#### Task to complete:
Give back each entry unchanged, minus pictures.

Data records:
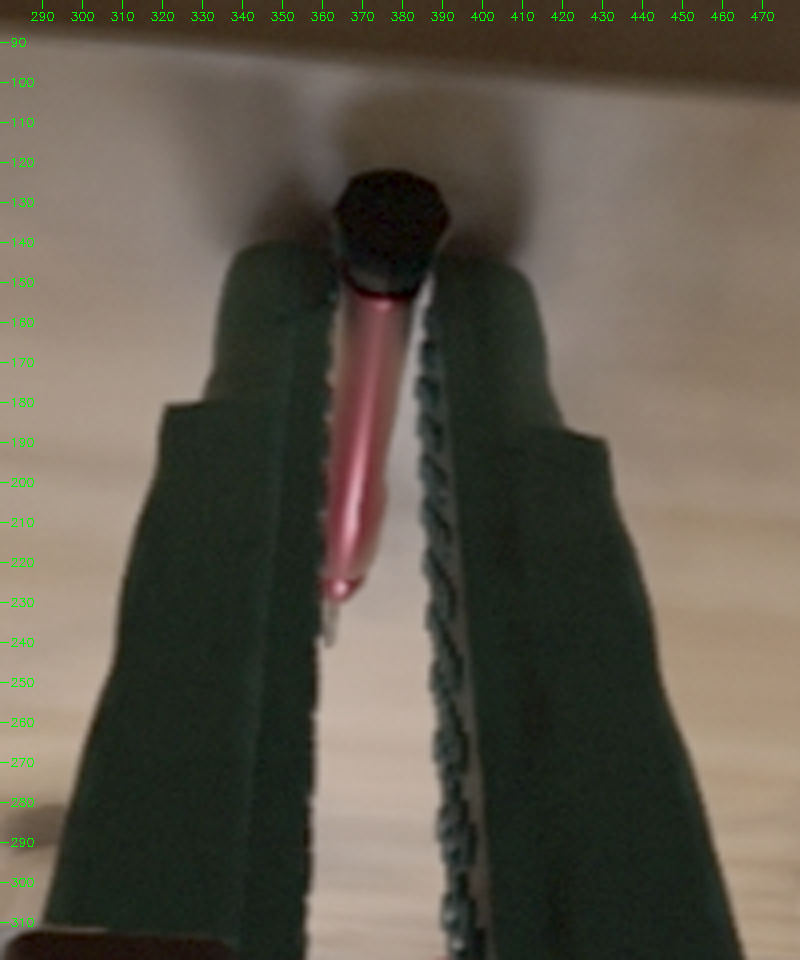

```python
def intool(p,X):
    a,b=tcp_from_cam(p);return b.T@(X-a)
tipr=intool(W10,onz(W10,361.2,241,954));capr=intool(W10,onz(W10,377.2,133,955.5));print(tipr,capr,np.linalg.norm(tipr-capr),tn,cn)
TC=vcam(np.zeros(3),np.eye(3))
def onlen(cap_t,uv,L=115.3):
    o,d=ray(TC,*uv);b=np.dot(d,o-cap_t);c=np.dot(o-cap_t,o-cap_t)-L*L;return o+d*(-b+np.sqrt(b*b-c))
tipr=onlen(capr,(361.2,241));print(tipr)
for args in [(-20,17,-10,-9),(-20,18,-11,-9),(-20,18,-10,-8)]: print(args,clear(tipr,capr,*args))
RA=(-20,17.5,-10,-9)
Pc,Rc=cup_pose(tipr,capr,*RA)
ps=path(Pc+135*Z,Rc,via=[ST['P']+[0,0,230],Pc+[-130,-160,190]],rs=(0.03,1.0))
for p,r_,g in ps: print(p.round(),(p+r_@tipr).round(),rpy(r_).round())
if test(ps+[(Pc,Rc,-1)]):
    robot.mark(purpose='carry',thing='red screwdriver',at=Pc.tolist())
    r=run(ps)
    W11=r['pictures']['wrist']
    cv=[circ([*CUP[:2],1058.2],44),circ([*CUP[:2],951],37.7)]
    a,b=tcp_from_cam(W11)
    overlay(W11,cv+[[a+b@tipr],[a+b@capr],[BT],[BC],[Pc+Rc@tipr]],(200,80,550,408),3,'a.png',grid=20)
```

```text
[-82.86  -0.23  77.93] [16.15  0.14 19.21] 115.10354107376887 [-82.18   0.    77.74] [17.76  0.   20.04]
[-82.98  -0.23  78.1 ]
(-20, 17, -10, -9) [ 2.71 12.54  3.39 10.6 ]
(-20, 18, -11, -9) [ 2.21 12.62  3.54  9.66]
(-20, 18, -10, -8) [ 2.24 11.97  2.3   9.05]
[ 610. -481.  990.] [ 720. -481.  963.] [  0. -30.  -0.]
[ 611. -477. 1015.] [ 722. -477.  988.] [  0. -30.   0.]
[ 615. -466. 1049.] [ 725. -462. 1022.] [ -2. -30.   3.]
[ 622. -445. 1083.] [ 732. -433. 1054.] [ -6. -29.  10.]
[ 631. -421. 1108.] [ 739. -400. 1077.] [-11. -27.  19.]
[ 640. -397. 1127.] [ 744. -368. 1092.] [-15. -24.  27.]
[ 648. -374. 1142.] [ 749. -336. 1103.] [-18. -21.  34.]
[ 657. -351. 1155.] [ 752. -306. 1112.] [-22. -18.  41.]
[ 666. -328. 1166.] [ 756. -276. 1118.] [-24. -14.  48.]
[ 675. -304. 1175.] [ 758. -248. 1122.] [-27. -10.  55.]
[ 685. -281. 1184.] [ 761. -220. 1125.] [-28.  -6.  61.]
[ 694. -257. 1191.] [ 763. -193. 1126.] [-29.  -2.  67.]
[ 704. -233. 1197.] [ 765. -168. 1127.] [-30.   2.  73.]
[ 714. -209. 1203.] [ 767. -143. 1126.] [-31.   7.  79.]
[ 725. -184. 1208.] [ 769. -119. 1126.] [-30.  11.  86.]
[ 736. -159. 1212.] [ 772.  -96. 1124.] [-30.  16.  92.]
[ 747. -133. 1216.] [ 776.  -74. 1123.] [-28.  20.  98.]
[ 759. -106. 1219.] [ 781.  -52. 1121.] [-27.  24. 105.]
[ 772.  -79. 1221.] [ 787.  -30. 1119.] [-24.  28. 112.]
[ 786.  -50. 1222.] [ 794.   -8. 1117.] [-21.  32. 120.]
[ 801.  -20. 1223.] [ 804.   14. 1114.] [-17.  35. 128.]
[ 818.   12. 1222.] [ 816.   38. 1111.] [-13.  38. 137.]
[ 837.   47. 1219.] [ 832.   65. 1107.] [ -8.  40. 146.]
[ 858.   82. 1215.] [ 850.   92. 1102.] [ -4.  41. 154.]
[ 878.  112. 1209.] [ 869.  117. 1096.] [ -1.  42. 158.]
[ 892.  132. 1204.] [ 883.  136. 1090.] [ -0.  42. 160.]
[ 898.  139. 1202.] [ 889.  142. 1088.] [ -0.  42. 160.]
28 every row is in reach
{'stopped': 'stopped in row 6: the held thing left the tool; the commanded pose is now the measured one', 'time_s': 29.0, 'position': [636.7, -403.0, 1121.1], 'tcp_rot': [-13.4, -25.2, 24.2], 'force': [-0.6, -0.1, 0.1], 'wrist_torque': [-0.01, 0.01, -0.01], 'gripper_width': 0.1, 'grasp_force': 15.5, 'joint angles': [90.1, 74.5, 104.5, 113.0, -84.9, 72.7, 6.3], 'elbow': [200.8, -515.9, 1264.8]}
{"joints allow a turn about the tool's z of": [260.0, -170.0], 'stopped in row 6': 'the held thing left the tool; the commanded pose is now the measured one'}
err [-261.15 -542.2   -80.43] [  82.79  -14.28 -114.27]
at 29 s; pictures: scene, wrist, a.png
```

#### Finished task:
```python
def intool(p,X):
    a,b=tcp_from_cam(p);return b.T@(X-a)
tipr=intool(W10,onz(W10,361.2,241,954));capr=intool(W10,onz(W10,377.2,133,955.5));print(tipr,capr,np.linalg.norm(tipr-capr),tn,cn)
TC=vcam(np.zeros(3),np.eye(3))
def onlen(cap_t,uv,L=115.3):
    o,d=ray(TC,*uv);b=np.dot(d,o-cap_t);c=np.dot(o-cap_t,o-cap_t)-L*L;return o+d*(-b+np.sqrt(b*b-c))
tipr=onlen(capr,(361.2,241));print(tipr)
for args in [(-20,17,-10,-9),(-20,18,-11,-9),(-20,18,-10,-8)]: print(args,clear(tipr,capr,*args))
RA=(-20,17.5,-10,-9)
Pc,Rc=cup_pose(tipr,capr,*RA)
ps=path(Pc+135*Z,Rc,via=[ST['P']+[0,0,230],Pc+[-130,-160,190]],rs=(0.03,1.0))
for p,r_,g in ps: print(p.round(),(p+r_@tipr).round(),rpy(r_).round())
if test(ps+[(Pc,Rc,-1)]):
    robot.mark(purpose='carry',thing='red screwdriver',at=Pc.tolist())
    r=run(ps)
    W11=r['pictures']['wrist']
    cv=[circ([*CUP[:2],1058.2],44),circ([*CUP[:2],951],37.7)]
    a,b=tcp_from_cam(W11)
    overlay(W11,cv+[[a+b@tipr],[a+b@capr],[BT],[BC],[Pc+Rc@tipr]],(200,80,550,408),3,'a.png',grid=20)
```

```text
[-82.86  -0.23  77.93] [16.15  0.14 19.21] 115.10354107376887 [-82.18   0.    77.74] [17.76  0.   20.04]
[-82.98  -0.23  78.1 ]
(-20, 17, -10, -9) [ 2.71 12.54  3.39 10.6 ]
(-20, 18, -11, -9) [ 2.21 12.62  3.54  9.66]
(-20, 18, -10, -8) [ 2.24 11.97  2.3   9.05]
[ 610. -481.  990.] [ 720. -481.  963.] [  0. -30.  -0.]
[ 611. -477. 1015.] [ 722. -477.  988.] [  0. -30.   0.]
[ 615. -466. 1049.] [ 725. -462. 1022.] [ -2. -30.   3.]
[ 622. -445. 1083.] [ 732. -433. 1054.] [ -6. -29.  10.]
[ 631. -421. 1108.] [ 739. -400. 1077.] [-11. -27.  19.]
[ 640. -397. 1127.] [ 744. -368. 1092.] [-15. -24.  27.]
[ 648. -374. 1142.] [ 749. -336. 1103.] [-18. -21.  34.]
[ 657. -351. 1155.] [ 752. -306. 1112.] [-22. -18.  41.]
[ 666. -328. 1166.] [ 756. -276. 1118.] [-24. -14.  48.]
[ 675. -304. 1175.] [ 758. -248. 1122.] [-27. -10.  55.]
[ 685. -281. 1184.] [ 761. -220. 1125.] [-28.  -6.  61.]
[ 694. -257. 1191.] [ 763. -193. 1126.] [-29.  -2.  67.]
[ 704. -233. 1197.] [ 765. -168. 1127.] [-30.   2.  73.]
[ 714. -209. 1203.] [ 767. -143. 1126.] [-31.   7.  79.]
[ 725. -184. 1208.] [ 769. -119. 1126.] [-30.  11.  86.]
[ 736. -159. 1212.] [ 772.  -96. 1124.] [-30.  16.  92.]
[ 747. -133. 1216.] [ 776.  -74. 1123.] [-28.  20.  98.]
[ 759. -106. 1219.] [ 781.  -52. 1121.] [-27.  24. 105.]
[ 772.  -79. 1221.] [ 787.  -30. 1119.] [-24.  28. 112.]
[ 786.  -50. 1222.] [ 794.   -8. 1117.] [-21.  32. 120.]
[ 801.  -20. 1223.] [ 804.   14. 1114.] [-17.  35. 128.]
[ 818.   12. 1222.] [ 816.   38. 1111.] [-13.  38. 137.]
[ 837.   47. 1219.] [ 832.   65. 1107.] [ -8.  40. 146.]
[ 858.   82. 1215.] [ 850.   92. 1102.] [ -4.  41. 154.]
[ 878.  112. 1209.] [ 869.  117. 1096.] [ -1.  42. 158.]
[ 892.  132. 1204.] [ 883.  136. 1090.] [ -0.  42. 160.]
[ 898.  139. 1202.] [ 889.  142. 1088.] [ -0.  42. 160.]
28 every row is in reach
{'stopped': 'stopped in row 6: the held thing left the tool; the commanded pose is now the measured one', 'time_s': 29.0, 'position': [636.7, -403.0, 1121.1], 'tcp_rot': [-13.4, -25.2, 24.2], 'force': [-0.6, -0.1, 0.1], 'wrist_torque': [-0.01, 0.01, -0.01], 'gripper_width': 0.1, 'grasp_force': 15.5, 'joint angles': [90.1, 74.5, 104.5, 113.0, -84.9, 72.7, 6.3], 'elbow': [200.8, -515.9, 1264.8]}
{"joints allow a turn about the tool's z of": [260.0, -170.0], 'stopped in row 6': 'the held thing left the tool; the commanded pose is now the measured one'}
err [-261.15 -542.2   -80.43] [  82.79  -14.28 -114.27]
at 29 s; pictures: scene, wrist, a.png
```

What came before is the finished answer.